A slice of Raspberry Poke Cake on a plate.

Raspberry Poke Cake

Makinzie Shandrew
Indulge in the irresistible bliss of a Raspberry Poke Cake, where a moist white cake is infused with a vibrant raspberry puree and topped with fluffy whipped cream for a decadent and easy-to-make dessert.
Prep Time 10 minutes
Total Time 3 hours 45 minutes
Course Dessert
Servings 15

Ingredients
  

  • 1 box white cake mix
  • water, vegetable oil and eggs called for on the cake mix box
  • 1 box 4 serving size Jell-o raspberry- flavored gelatin
  • 1 cup boiling water
  • ½ cup cold water
  • 1 8 oz cool whip – frozen whipped topping
  • fresh raspberries optional

Instructions
 

  • Preheat your oven according to the cake mix instructions. Grease a 9 x13 cake pan or glass baking dish, then set aside. In a stand mixer add cake mix along with the eggs, oil and water as directed on the box.
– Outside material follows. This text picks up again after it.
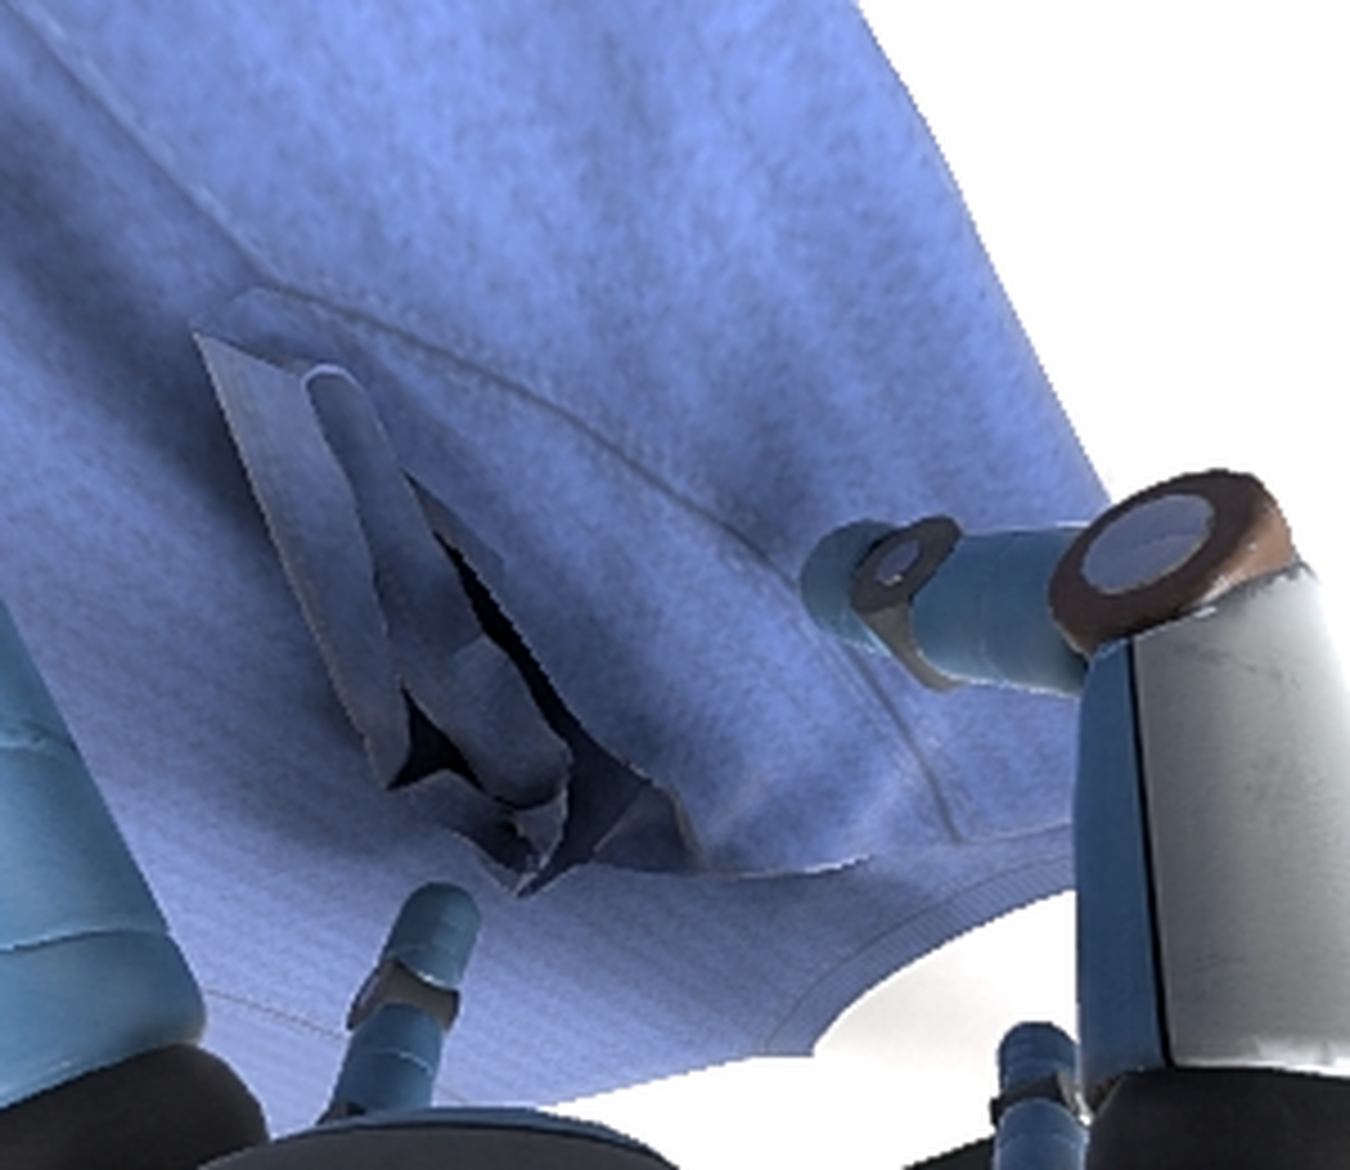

Mix for 3 minutes until batter is nice and fluffy. Pour batter into the prepared dish and bake as directed on the box. Be sure to check the cake and once a toothpick inserted into the center of the cake comes out clean, it is done. Remove from the oven and allow the cake to cool completely in the pan, about 1 hour.
  • Using the handle of a wooden spoon or a straw, poke holes all over the cooled cake. Ensure the holes are evenly distributed.
  • Prepare the raspberry-flavored gelatin by dissolving it in 1 cup of hot water. Then, add 1/2 cup of cold water to the mixture. Slowly pour the raspberry gelatin over the cake, making sure it fills the holes. Allow the cake to chill in the refrigerator for at least 2 hours to set.
  • Spread the frozen whipped topping over the chilled cake, creating a fluffy cloud-like topping. You can add fresh raspberries if you would like to for a garnish. Cut and serve!